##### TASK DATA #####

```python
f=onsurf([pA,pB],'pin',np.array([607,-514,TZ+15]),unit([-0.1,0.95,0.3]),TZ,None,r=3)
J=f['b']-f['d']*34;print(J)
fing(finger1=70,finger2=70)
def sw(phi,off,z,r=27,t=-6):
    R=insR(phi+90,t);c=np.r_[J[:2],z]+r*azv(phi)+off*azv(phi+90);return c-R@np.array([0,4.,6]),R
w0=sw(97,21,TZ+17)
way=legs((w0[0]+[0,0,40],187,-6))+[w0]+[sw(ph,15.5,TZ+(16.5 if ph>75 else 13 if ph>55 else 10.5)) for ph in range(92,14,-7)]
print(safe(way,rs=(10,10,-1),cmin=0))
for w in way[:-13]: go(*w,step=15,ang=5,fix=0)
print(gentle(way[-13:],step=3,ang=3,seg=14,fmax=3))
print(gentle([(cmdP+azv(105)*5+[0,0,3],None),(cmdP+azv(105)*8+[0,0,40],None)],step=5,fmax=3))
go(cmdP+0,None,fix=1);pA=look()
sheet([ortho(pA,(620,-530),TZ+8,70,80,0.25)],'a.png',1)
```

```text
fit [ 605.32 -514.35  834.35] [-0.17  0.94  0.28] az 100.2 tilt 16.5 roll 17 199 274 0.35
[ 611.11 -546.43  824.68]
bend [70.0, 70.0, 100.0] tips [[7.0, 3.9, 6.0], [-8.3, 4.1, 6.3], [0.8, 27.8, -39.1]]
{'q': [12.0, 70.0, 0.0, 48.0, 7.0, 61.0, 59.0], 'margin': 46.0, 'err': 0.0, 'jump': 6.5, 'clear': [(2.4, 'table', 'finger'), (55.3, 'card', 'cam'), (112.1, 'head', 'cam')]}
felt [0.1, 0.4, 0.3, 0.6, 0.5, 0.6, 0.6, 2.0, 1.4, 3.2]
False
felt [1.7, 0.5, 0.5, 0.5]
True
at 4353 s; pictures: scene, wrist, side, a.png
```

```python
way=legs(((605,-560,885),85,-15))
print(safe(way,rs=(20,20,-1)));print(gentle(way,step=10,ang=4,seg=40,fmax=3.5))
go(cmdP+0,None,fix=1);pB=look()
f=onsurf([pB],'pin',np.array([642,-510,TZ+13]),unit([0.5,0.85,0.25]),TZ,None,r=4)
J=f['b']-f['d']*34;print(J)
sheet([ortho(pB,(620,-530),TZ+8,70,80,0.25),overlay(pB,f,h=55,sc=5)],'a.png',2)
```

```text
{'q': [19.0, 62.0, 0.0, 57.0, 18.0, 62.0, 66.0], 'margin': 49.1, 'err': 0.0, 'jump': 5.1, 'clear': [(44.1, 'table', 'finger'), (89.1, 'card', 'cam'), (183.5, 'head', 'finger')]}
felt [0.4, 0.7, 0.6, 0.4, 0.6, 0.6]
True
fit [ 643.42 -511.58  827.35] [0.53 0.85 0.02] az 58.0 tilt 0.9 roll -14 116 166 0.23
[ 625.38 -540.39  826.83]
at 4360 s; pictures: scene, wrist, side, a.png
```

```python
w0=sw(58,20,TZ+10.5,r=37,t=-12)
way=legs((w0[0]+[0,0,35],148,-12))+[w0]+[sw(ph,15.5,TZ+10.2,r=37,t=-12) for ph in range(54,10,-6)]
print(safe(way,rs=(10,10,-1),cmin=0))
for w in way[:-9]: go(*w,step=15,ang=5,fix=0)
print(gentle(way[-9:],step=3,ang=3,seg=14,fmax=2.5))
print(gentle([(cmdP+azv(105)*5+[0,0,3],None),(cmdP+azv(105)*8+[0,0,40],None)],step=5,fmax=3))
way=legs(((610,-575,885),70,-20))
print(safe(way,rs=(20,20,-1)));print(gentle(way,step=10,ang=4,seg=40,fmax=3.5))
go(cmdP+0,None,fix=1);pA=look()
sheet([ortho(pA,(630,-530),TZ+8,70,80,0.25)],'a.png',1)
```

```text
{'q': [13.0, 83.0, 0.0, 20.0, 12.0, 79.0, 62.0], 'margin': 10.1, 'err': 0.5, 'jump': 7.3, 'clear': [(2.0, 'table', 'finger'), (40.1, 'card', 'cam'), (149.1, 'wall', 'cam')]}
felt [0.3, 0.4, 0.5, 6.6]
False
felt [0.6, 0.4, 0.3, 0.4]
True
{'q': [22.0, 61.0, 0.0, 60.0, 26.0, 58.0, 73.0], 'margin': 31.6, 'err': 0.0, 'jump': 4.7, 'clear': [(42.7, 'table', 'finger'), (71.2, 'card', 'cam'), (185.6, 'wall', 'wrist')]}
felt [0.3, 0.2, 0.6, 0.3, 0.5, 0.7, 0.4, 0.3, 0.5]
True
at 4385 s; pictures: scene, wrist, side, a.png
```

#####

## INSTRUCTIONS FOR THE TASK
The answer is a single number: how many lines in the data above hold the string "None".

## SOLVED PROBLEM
7